I am seeking a good analogy to understand the concept of evolutionary stable strategy (state)
Let $\pi$ denote the fitness of a population, $\pi_{ij}$ is the fitness of strategy $i$ against strategy $j$
Then, a strategy $i$ is an evolutionary stable strategy (ESS) (or state) satisfies:
$i$ is an ESS iff $\forall j \neq i$, the following holds:
$\pi_{ij} \geq \pi_{ji}$
$\pi_{ij} = \pi_{ji}$, then $\pi_{ij} > \pi_{jj}$
It is well known that (1) corresponds to the definition of Nash equilibrium point. A strategy $i$ is Nash if it yields better payoff (fitness) than any other strategy $j$ (under assumption of unilateral deviation).
What about the second condition? In most textbook, it says
"If $i$ is a Nash equilibrium but not a strict one, then $i$ can still be an ESS if it can invade mutant strategy $j$"
Hmm...invasion...mutants....unfortunately these terminologies are not very meaningful to me without the biological context for which evolutionary game theory is built upon.
Can someone provide an useful analogy or realistic case study to motivate the second condition of ESS?
A strategy is an ESS if it is not profitable for a small fraction of the population to deviate from the societal norm. Think of folks developing software in a research lab. Folks can either use the .NET platform on Windows or the Python platform on Linux. If most folks adopt Linux, then it doesn't make sense for a minority to play Windows. The folks adopting Windows won't be contributing, and evolutionary forces will drive them to adopt Windows.
Intuitively, a societal norm is an ESS if a small fraction of the population can deviate (be it by mistake, experimentation, etc.) and find this deviation not to be profitable. So evolutionary forces drive them back to the ESS.

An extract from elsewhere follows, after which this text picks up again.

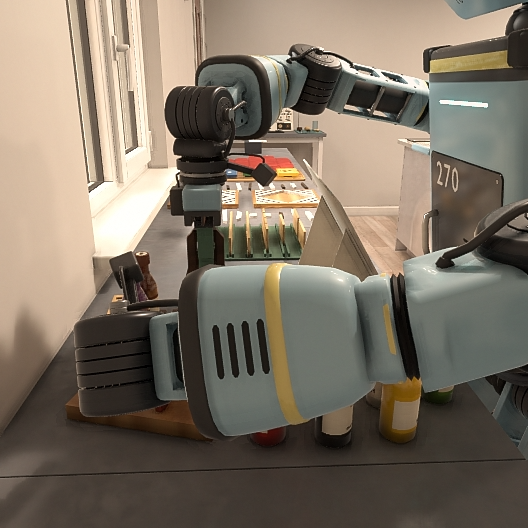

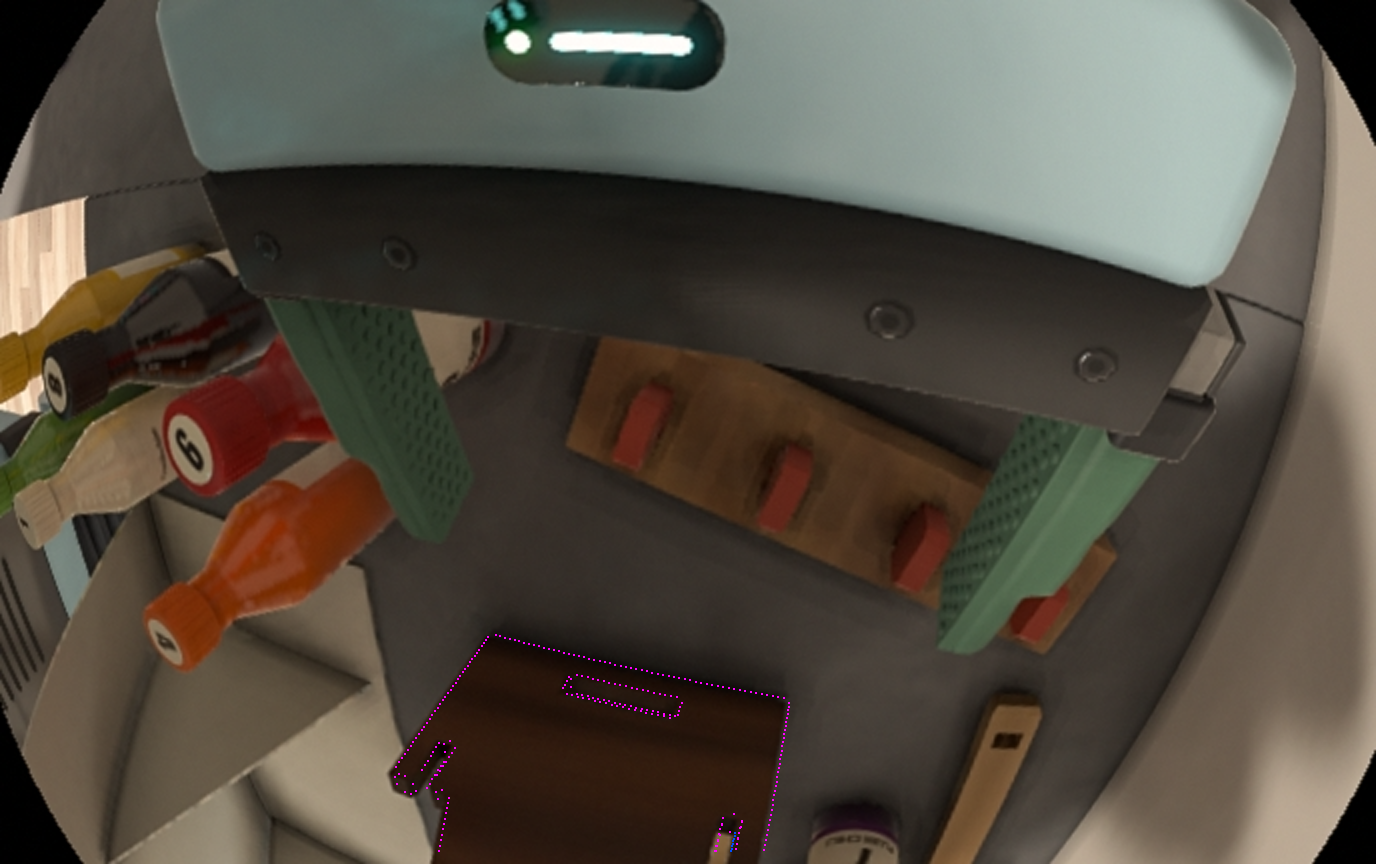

Note: The definition you provided (the standard textbook definition) works for infinite populations. In finite populations, we do not have this notion of replacement. So suppose we have $n$ agents, with $a$ of them programmed to play $A$ and $b$ programmed to play $B$. If we draw an $A$ player, there are $a-1$ remaining $a$ players. So the odds of drawing another $A$ player are lower. This is because agents are not replaced. This blog entry provides a generalized notion of an ESS which converges, and discusses the convergence to a Nash equilibrium.